Hace unos días, una persona me preguntaba si creía que la Operación Pandora y la reciente aprobación en el Congreso de la Ley de Seguridad Ciudadana tenían relación. De hecho ella argumentaba que varios diputados así lo habían dicho, como si el hecho de ser parlamentario otorgara autoridad al opinador. Yo le dije que no, mejor dicho, que no exactamente. Que no creía que los registros y detenciones de la madrugada del martes 16 de diciembre fueran una consecuencia directa de los trámites parlamentarios del proyecto de ley. Más bien creía que las dos cosas eran la cara de una misma moneda, lo que en mi opinión es aún más grave. Que tanto la ley como las detenciones son el producto de la voluntad de afianzar el monopolio de la política en torno a las instituciones. Y que, para mí lo más preocupante, no eran ni de lejos las únicas iniciativas en este sentido. Trataré de explicarme.
Las finalidades de la Ley de Seguridad Ciudadana o Ley Mordaza.
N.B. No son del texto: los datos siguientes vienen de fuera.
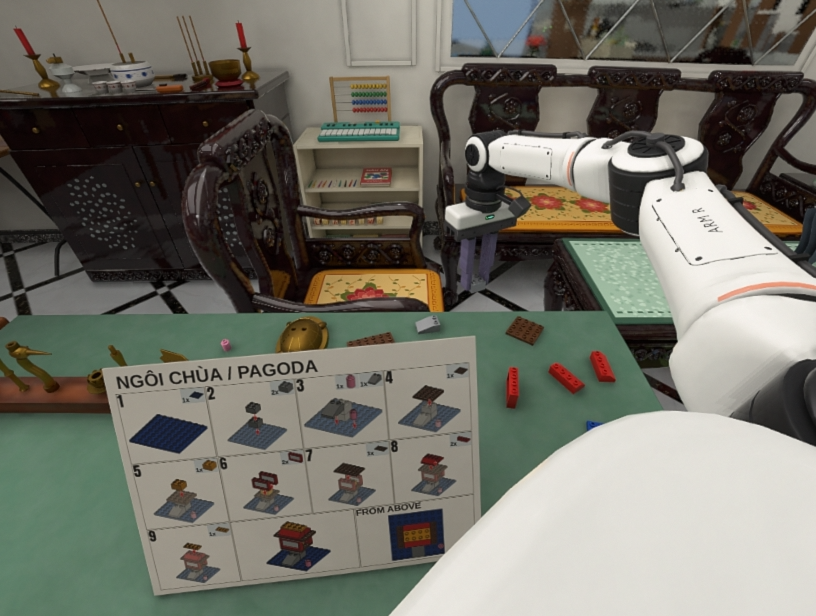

Es obvio que el proyecto de ley que estos días ha pasado del Congreso al Senado persigue establecer un cerco a los movimientos populares, a la protesta. En su articulado la ley tipifica como sancionables una gran cantidad de acciones y actuaciones en el espacio público y pauta otras. Obliga a comunicar las manifestaciones, impide hacerlas en determinados lugares o de según qué modalidades, etc. Como medidas punitivas para quien transgreda la norma define una extensa tipología de multas. No se nos escapa que con ello la ley persigue ahogar económicamente a las personas y colectivos que promueven o participan en acciones reivindicativas. Lo que ni las porras de la policía, ni la criminalización mediática ni los procesos judiciales han terminado de conseguir, desactivar las luchas en la calle, la ley persigue conseguirlo mediante cientos o miles de sanciones administrativas.
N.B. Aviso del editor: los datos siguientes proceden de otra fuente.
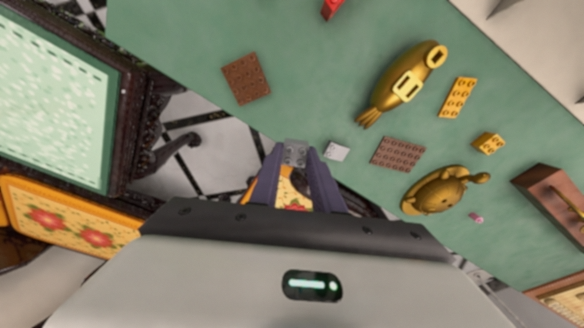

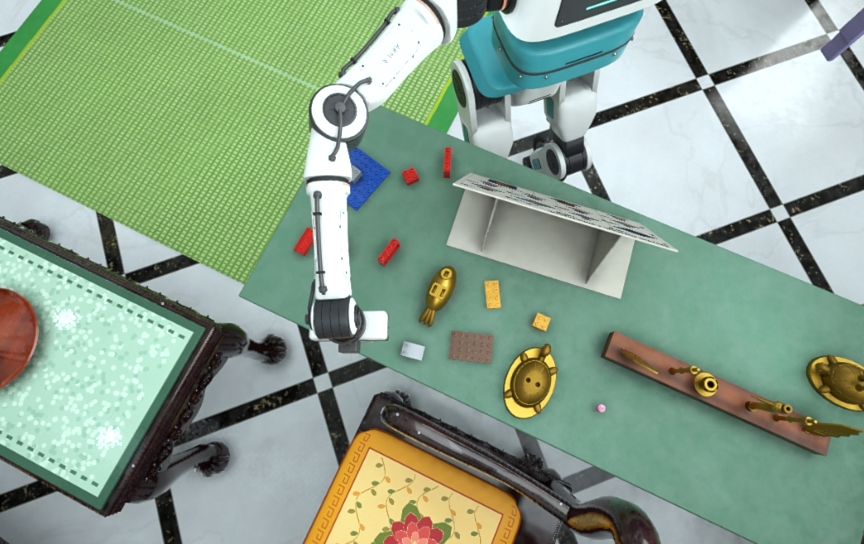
Tampoco se nos escapa que quien ha promulgado la ley considera que es más efectivo inflar a las personas militantes con multas (con los consecuentes embargos en caso de impago) que con procesos judiciales que fácilmente pueden estimular campañas políticas de solidaridad. Lo hemos visto en los últimos años en nuestro país y en el conjunto del Estado. Situaciones represivas como el encarcelamiento de Franki de Terrassa, de Núria Pórtulas, de Laura de la CGT y de otros huelguistas, etc. han despertado movilizaciones e iniciativas sociales que han acabado suavizando la situación represiva. Del mismo modo, también hemos experimentado que, cuando la sanción consiste en una multa, generalmente se sufre de manera menos pública y es más difícil socializar el hecho represivo. Seguramente el ministro considera que la aplicación de la ley causará un ahogo económico de las personas militantes que las acabará desactivando como luchadoras, a pesar de que es una tarea nuestra intentar que no se salga.
No obstante, pienso que lo más inquietante de la ley va más allá de todo esto. El proyecto de Ley Mordaza busca erradicar la política del espacio público, la calle. Y cuando hablo de política no me refiero a las actividades propias de los que generalmente llamamos «políticos»; es decir: cargos elegidos en procesos electorales, liberados de partidos políticos, etc. Más bien hablo de la capacidad que siempre hemos tenido los humanos de relacionarnos entre nosotros y colectivamente plantear cómo queremos que sea nuestro presente y, por extensión, el futuro. En el trabajo, en la calle, en ateneos, mediante asambleas y debates, cortando calles, cerrando centros de trabajo, liberando espacios, creando iniciativas educativas, de economía social, etc.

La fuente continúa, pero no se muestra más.